Some molecules of C_11H_24 crack to produce ethene and propene. How would you write a balanced equation to show a cracking reaction which makes ethene and propene?

Aug 18, 2017

${C}_{11} {H}_{24} \to {C}_{2} {H}_{4} + {C}_{3} {H}_{6} + {C}_{6} {H}_{14}$

Explanation:

The starting molecule in the question, undecane, will break down into three products. Two are listed in your question: ethene and propene (these are alkenes).
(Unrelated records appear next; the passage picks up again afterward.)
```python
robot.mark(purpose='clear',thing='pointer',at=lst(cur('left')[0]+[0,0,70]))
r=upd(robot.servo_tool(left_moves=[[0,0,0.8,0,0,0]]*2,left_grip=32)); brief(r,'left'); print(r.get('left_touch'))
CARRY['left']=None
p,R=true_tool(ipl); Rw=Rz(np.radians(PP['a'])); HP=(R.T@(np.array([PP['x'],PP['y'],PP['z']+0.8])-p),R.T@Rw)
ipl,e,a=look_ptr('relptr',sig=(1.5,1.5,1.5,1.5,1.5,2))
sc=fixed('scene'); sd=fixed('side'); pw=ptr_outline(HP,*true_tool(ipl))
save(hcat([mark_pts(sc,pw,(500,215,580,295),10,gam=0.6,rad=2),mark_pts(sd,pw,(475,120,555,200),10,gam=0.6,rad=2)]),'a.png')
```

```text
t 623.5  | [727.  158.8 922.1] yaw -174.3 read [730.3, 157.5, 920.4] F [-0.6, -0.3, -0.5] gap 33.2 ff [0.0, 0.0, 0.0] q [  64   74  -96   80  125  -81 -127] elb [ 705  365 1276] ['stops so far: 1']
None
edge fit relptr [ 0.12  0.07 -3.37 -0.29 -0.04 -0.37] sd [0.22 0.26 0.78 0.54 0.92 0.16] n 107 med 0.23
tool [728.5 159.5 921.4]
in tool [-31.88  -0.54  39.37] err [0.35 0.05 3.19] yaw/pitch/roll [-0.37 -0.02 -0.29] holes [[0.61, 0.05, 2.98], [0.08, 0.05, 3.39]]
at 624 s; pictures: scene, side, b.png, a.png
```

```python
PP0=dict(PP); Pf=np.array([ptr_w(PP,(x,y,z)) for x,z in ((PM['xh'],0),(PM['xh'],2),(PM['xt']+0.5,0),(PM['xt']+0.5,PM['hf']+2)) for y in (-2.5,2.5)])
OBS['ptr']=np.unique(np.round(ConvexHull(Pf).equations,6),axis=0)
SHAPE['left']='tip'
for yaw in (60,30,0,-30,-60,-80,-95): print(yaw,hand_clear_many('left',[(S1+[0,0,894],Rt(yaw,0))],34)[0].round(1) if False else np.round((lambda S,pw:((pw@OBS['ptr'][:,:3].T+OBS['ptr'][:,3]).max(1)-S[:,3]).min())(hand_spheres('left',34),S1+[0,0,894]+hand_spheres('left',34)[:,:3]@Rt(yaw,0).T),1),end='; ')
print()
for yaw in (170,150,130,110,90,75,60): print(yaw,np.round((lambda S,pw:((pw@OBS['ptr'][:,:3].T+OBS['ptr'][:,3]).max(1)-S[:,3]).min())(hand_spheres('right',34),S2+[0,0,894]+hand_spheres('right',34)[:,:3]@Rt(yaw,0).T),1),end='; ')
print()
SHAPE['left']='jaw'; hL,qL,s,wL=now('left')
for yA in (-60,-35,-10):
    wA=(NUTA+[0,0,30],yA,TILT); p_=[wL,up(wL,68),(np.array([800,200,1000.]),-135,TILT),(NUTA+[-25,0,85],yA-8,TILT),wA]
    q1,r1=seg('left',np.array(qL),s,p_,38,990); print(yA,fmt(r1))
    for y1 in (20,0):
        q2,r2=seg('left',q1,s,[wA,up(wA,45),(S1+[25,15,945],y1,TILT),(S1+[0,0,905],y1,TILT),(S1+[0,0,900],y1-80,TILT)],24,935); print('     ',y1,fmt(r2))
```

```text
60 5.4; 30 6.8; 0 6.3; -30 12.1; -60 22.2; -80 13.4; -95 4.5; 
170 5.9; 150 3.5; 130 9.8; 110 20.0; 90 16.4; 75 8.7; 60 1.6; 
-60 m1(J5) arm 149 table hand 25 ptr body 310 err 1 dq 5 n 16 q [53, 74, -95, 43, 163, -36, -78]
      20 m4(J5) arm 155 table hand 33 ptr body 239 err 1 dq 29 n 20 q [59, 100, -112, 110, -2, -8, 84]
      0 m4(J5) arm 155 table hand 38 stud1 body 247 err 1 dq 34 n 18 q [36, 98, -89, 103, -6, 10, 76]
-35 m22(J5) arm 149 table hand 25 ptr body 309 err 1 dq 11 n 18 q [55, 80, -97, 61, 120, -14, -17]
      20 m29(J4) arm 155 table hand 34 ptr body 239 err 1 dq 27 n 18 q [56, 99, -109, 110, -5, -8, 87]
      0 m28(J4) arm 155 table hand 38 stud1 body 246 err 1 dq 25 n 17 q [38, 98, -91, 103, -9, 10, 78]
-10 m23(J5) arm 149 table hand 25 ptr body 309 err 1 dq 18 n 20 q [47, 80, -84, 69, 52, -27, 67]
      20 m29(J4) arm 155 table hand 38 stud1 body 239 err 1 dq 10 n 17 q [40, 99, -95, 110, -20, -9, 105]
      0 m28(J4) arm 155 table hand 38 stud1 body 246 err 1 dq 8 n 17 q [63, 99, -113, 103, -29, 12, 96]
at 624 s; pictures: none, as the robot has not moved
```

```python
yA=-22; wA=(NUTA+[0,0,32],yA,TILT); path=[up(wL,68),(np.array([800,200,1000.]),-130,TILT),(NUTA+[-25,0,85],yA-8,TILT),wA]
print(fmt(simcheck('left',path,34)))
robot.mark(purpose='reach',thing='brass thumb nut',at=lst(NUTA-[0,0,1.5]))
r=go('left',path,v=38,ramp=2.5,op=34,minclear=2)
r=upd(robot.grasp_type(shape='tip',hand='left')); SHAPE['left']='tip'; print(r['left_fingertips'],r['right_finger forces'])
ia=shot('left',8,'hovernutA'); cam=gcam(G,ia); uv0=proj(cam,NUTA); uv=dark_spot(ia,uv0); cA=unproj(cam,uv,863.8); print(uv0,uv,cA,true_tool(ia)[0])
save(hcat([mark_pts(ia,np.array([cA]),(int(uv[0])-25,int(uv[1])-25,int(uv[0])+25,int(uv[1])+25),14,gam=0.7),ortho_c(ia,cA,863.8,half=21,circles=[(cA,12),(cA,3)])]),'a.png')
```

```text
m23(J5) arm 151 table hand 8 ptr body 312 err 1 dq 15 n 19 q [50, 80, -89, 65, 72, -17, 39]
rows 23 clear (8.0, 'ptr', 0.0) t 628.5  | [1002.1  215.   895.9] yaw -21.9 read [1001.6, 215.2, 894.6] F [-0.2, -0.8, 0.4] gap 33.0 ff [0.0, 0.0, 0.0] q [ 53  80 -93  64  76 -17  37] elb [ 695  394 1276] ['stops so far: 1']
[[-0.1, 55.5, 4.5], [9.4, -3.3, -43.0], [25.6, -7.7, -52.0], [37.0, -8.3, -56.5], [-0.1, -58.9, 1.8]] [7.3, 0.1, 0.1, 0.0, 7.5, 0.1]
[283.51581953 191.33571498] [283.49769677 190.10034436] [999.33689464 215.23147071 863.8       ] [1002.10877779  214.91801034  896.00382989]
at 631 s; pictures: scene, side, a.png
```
The third product is an alkane that consists of the "leftover" carbons and hydrogens. Ethene has the formula ${C}_{2} {H}_{4}$. Propene has the formula ${C}_{3} {H}_{6}$.

So far, you have:

C_11H_24 -> C_2H_4 + C_3H_6 + C_?H_?

Remember that we have to balance the equation, so the leftover carbons and hydrogens will go to the third product. We have $11 - 2 - 3 = 6$ carbons and $24 - 4 - 6 = 14$ hydrogens. This forms the alkane known as hexane.

Now the balanced equation is:

${C}_{11} {H}_{24} \to {C}_{2} {H}_{4} + {C}_{3} {H}_{6} + {C}_{6} {H}_{14}$

Cracking involves larger alkanes, so hexane should not break down.